The ice on the walls melted and the holiness took control of the area, snatching up him and all the power of Shabranigdu. He braced against it, but could not summon Shabranigdu's power swift enough.

How was she doing this? As Siephied's channel she might have the energy, there was nothing to tune into ... did she use the ghosts? What? He had to know to undermine it, but a torrent of holiness blocked his senses from all sides. Only Filia and her strange gaze were a constant.

The teleportation had a piercing white color. When it gave way, it was to a dark mountain range, one all to familiar despite the night.

Val had been here three years ago, when he was too young to pay attention to any conversation. He didn't know what was special about this place, how Lina had planted whatever those trees were or the details of Shabranigdu's defeat. Volphied had meant to investigate at some point, but had never come close — Megiddo gazed back, she had always said. They could not afford to be seen.

Once desolate, the valley now thrived with power of eternal blue. The stars above paled to the myriad of blue flames and the shining ghosts between them. Close to the lake stood those who had mastered human transformation, further in the darkness of the mountains flew true dragons. Their darker outlines obscured even the white peaks, and the hymns made way for a cacophony of disjointed questions.

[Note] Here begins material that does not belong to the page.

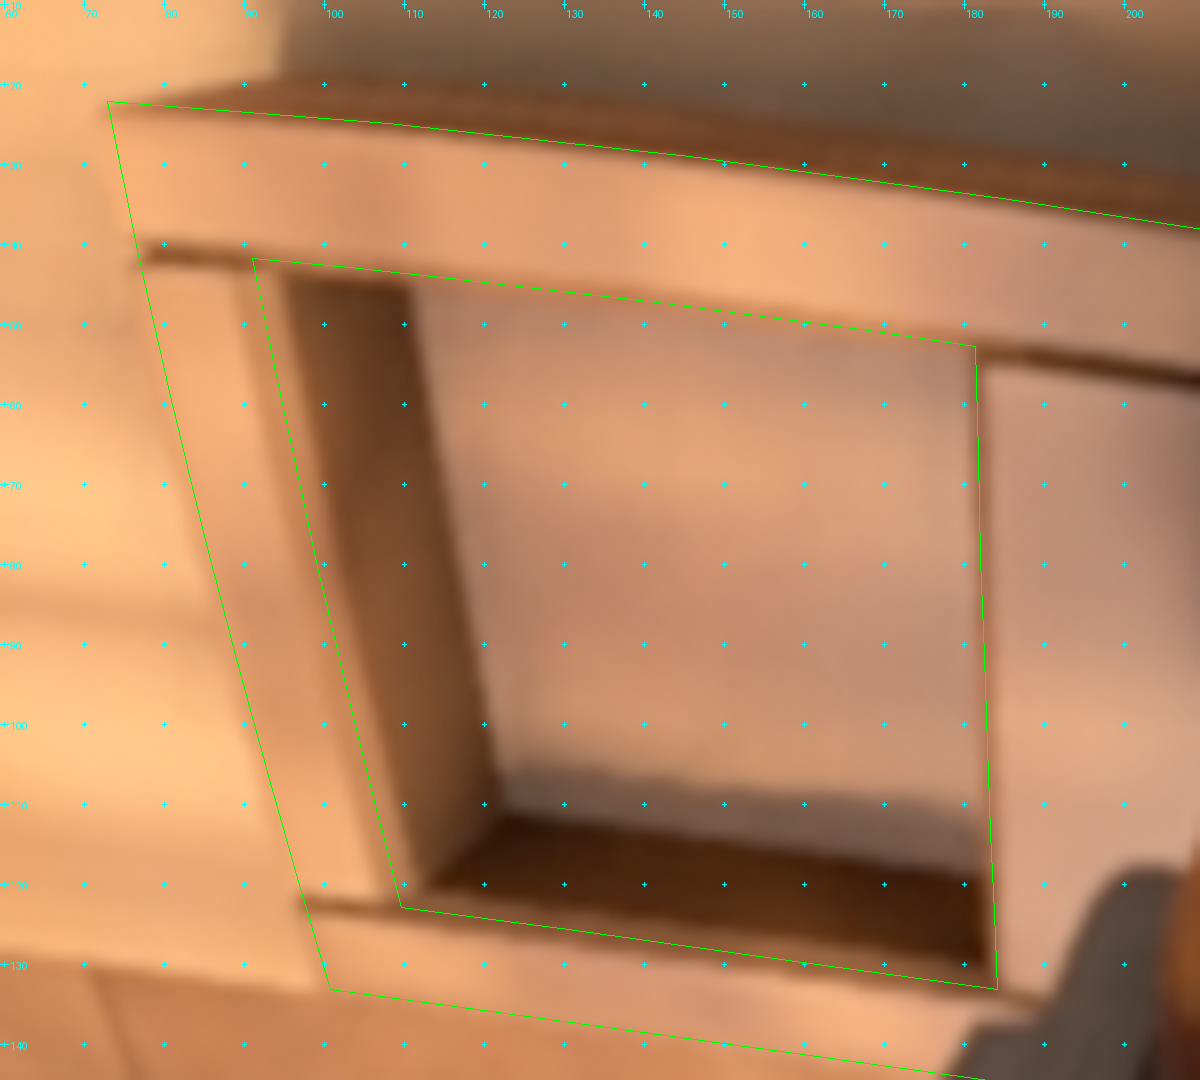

A divine barrier covered the valley, one he could tear through if he tried. Breaking down part of the mountains would be enough to escape, but not to satisfy him. Why go back to the boring upper north with only dull devils as his audience, when here were his own people? Too stubborn to understand! They of all people should understand, yet here they were, lamenting while providing scenery for an intervention.

They should ... where had Filia gone?

For an intervention, there was a distinct lack of people confronting him. None of the ghosts came near, and even their questions become more quiet. He didn't bother listening or answering. The gist was clear, they didn't get it.

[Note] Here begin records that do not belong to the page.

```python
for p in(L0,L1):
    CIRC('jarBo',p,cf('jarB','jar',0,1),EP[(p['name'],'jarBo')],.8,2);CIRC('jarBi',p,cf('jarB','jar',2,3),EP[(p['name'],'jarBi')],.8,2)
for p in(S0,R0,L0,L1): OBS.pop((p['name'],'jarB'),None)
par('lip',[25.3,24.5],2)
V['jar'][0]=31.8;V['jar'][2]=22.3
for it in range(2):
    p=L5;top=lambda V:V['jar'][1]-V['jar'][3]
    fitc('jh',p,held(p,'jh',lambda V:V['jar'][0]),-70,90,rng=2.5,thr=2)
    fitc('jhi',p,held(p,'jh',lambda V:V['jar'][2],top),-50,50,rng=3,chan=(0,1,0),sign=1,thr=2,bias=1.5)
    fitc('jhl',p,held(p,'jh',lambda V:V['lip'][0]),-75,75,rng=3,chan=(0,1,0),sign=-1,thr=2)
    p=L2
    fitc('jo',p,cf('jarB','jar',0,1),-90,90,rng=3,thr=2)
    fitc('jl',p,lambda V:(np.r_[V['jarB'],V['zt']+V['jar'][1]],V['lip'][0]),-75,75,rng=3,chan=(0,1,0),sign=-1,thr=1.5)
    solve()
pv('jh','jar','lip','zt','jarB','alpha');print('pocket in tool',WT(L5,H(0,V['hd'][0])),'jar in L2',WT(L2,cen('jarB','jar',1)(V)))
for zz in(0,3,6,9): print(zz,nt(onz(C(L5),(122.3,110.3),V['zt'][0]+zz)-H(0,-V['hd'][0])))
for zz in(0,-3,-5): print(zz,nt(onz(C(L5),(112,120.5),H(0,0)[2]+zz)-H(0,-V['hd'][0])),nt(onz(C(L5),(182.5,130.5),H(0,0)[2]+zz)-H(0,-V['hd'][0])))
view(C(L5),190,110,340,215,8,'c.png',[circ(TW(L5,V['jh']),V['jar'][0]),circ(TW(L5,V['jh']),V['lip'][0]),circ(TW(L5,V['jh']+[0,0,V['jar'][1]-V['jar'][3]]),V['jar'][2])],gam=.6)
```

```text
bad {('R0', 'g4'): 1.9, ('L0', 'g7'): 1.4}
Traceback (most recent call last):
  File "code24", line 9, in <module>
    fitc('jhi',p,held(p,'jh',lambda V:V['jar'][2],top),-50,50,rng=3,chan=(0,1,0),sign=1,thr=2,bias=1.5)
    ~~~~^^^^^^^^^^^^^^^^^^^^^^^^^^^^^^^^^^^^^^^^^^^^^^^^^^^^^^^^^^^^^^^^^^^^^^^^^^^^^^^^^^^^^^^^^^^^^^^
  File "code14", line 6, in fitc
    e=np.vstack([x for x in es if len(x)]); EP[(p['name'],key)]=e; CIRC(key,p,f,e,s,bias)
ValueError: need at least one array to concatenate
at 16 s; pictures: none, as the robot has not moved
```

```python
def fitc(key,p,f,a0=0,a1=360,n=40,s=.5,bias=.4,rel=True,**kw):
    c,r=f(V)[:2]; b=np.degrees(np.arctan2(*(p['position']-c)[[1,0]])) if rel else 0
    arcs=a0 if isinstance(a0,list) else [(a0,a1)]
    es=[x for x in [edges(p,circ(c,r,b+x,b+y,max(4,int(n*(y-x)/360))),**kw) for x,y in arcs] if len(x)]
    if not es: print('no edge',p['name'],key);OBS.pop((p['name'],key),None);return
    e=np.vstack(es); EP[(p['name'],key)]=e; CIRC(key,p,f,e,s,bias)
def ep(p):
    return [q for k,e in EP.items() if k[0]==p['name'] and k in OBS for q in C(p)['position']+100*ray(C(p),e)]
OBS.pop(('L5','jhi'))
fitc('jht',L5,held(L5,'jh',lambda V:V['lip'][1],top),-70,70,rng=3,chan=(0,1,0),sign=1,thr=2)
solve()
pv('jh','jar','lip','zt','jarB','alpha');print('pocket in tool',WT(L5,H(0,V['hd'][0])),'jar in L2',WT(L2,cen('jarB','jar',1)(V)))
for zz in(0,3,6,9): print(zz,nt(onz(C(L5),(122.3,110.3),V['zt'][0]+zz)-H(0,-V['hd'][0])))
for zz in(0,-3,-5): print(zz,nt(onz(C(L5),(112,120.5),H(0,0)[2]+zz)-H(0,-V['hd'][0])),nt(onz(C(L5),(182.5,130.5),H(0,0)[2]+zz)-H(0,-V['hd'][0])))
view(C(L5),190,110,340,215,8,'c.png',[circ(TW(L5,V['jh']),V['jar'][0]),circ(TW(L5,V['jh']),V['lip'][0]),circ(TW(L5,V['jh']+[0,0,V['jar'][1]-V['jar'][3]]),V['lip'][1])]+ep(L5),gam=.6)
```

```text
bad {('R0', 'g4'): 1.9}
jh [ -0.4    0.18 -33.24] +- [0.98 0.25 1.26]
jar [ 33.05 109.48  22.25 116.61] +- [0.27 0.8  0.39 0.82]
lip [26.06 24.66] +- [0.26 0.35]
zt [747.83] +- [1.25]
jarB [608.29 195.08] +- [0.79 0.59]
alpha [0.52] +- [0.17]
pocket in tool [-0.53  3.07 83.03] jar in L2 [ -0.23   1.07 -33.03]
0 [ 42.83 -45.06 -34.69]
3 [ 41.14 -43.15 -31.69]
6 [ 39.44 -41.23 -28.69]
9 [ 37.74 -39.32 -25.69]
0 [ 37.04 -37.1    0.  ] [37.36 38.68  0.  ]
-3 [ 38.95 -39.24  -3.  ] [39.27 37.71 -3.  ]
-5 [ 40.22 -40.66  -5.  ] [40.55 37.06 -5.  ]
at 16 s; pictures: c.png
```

He started walking in no particular direction, looking for the one dragon that he needed.

Every step felt heavy, like he was on the brink of sleep. Between the chants of the ghosts was the sound of gongs and other instruments he distantly remembered. More than once, he found the environment entirely different without really knowing how he had gotten there.

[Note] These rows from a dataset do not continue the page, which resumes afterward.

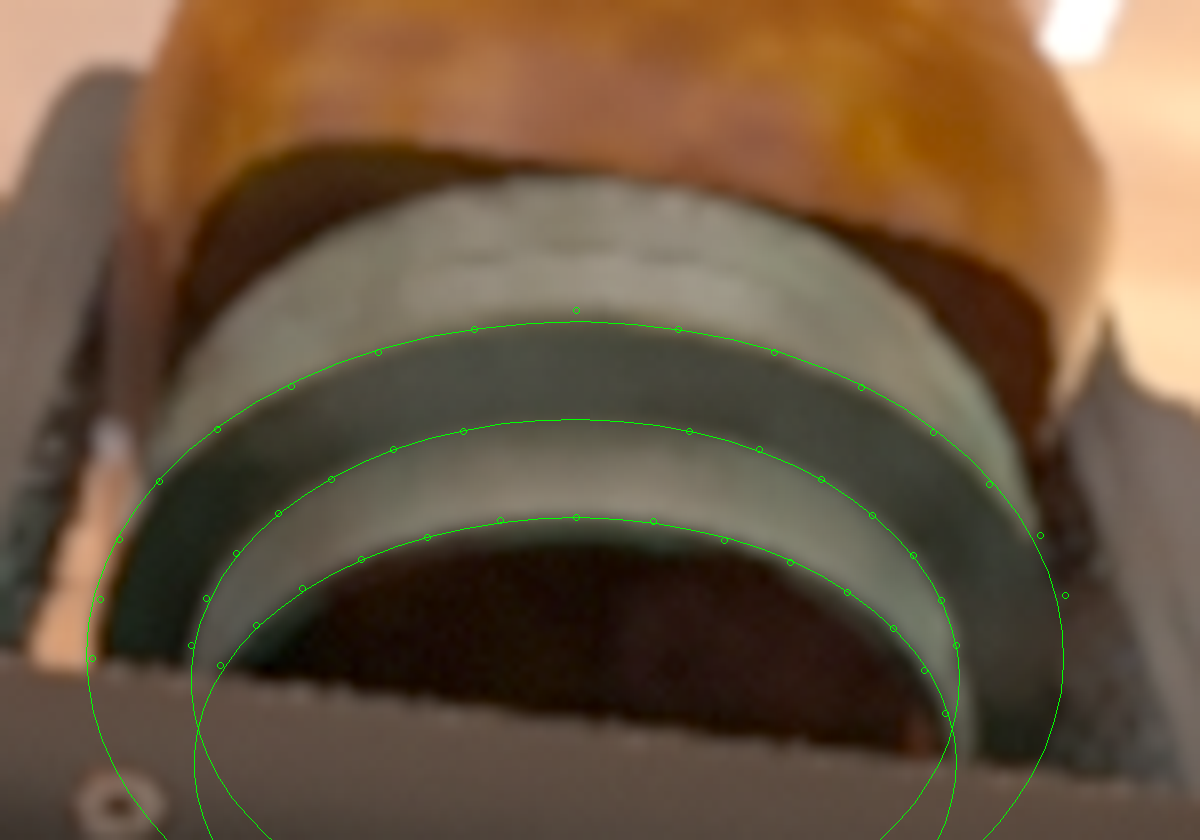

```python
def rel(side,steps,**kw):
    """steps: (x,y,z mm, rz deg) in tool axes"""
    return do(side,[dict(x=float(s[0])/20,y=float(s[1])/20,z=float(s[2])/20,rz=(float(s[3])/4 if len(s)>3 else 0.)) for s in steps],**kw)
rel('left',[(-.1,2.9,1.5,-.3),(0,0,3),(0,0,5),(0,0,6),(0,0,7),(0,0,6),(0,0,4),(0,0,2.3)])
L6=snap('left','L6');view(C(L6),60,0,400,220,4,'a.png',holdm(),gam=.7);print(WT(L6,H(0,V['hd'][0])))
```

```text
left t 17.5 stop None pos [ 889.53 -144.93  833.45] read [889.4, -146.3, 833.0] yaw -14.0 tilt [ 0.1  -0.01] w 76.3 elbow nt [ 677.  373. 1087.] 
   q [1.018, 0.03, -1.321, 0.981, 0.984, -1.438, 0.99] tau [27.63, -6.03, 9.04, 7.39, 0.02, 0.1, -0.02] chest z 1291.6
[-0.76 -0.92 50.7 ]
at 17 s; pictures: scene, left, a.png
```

In that manner, he found himself before Filia within the seeming blink of an eye.

She stood alone on the shore of a small inlet, calm with her hands clasped in prayer, yet her eyes keen on him. The water rose and ebbed around her feet, not through them.

When he approached, the heaviness fell away. She stood her ground, like she always did.

"Why did we have to be here for me to listen to you?" He circled her, trying to get a hang of the strange flow that made up her power.

"Valgarv, I've spoken with your people. They say there is a way to help the world that isn't so extreme," Filia said.

"What do they know? They've never spoken to Night Dragon and Dark Star. They're dead out of their own ignorance."

"But in hell are Lezo and others hosts, it is them who placed a new way in on the table."

"They're just stalling the inevitable, like you are. What for?"

"Would you believe it's for us to change your mind? I know a thing or two about lying to oneself. The first and foremost being that it's a defense. I've parroted what others told me, but when I realized, I stopped. If you were to realize your words did not add up, would you stop?"

"I'm not wrong, and I'm not deluded like you were and still are," he said close to her ear. "How can you hope for salvation when you can't even see the truth?"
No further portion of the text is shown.